DFT Ballot - This specification is currently in ballot review and subject to change. It is not ready for limited roll-out or production level use. For a full list of available versions, see the Directory of published versions
Table 3 – Interoperability Recommendations for Use Case 3: Create and Submit Data
| USE CASE ACTOR | SERVICE SUPPORTED | TECHNICAL ACTOR | Implementation Expectation | PROFILE/STANDARD |
|---|---|---|---|---|
| Producer | Authenticate User | Client (e.g. EMR) | Optional | Internet User Authorization (IUA) |
| Producer | Retrieve Patient Identifier | Client (e.g. EMR) | Optional | Use Existing Standard Employed by the Clinical System |
| Producer | Retrieve Patient Identifier | Patient Demographic Consumer | Optional | PDQm |
| Central Infrastructure | Return Patient Identifier | Patient Identity Registry | Optional | PMIR |
| Producer | Retrieve Clinical Data (Patient Identifier) | Client (e.g. EMR) | Expected | Use Existing Standard Employed by the Clinical System |
| Producer | Assemble and Review FHIR Data | Client (e.g. EMR) | Optional | Use Existing Standard Employed by the Clinical System |
| Producer | Omit or Mask Data based on Jurisdictional Policy | Client (e.g. EMR) | Optional | Jurisdictional Requirement |
| Producer | Submit Data to Clinical Data Repository | Client (e.g. EMR) | Expected | Use Existing Standard Employed by the Clinical System |
| Producer | Submit Data to Clinical Data Repository | Data Source | Expected | CA:FeX 1C: Submit Resource |
| Recipient | Save Data to Clinical Data Repository | Data Recipient | Expected | CA:FeX 1C: Submit Resource |
Note: These tables are not exhaustive and do not include all components required for a robust production deployment.

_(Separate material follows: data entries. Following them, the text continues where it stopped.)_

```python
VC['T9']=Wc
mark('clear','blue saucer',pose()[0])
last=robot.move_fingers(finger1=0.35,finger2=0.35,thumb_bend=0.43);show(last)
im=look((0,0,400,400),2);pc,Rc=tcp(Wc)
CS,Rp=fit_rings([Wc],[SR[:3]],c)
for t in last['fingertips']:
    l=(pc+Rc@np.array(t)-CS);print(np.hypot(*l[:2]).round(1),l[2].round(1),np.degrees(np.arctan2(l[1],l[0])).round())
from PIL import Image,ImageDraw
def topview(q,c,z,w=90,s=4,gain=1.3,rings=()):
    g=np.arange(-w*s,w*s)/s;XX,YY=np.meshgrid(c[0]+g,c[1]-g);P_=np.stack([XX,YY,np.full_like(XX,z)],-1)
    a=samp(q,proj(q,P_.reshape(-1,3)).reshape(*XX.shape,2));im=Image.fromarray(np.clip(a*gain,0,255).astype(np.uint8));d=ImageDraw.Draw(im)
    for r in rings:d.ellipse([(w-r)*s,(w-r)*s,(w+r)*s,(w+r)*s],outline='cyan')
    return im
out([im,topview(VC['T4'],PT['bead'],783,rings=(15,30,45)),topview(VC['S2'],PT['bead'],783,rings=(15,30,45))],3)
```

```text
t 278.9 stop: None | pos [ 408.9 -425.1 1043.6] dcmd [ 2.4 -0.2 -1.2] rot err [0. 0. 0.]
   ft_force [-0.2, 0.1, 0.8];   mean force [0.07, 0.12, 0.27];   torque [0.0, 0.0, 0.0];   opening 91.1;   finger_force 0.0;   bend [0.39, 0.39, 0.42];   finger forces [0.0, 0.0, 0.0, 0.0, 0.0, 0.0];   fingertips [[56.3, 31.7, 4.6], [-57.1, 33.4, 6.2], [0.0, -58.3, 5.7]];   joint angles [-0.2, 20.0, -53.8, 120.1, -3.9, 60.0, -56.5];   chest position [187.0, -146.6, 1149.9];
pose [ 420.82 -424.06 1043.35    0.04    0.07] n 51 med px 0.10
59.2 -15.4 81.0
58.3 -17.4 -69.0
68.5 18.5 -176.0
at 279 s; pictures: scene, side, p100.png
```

Aspects such as security, privacy, consent enforcement, and patient identity resolution are implementation-dependent and governed by jurisdictional or organizational policy.
Legend
- Expected – Represents interactions that are typically expected in baseline implementations of CA:FeX.
- Optional – Represents interactions that may apply based on local context, system configuration, or jurisdictional policy.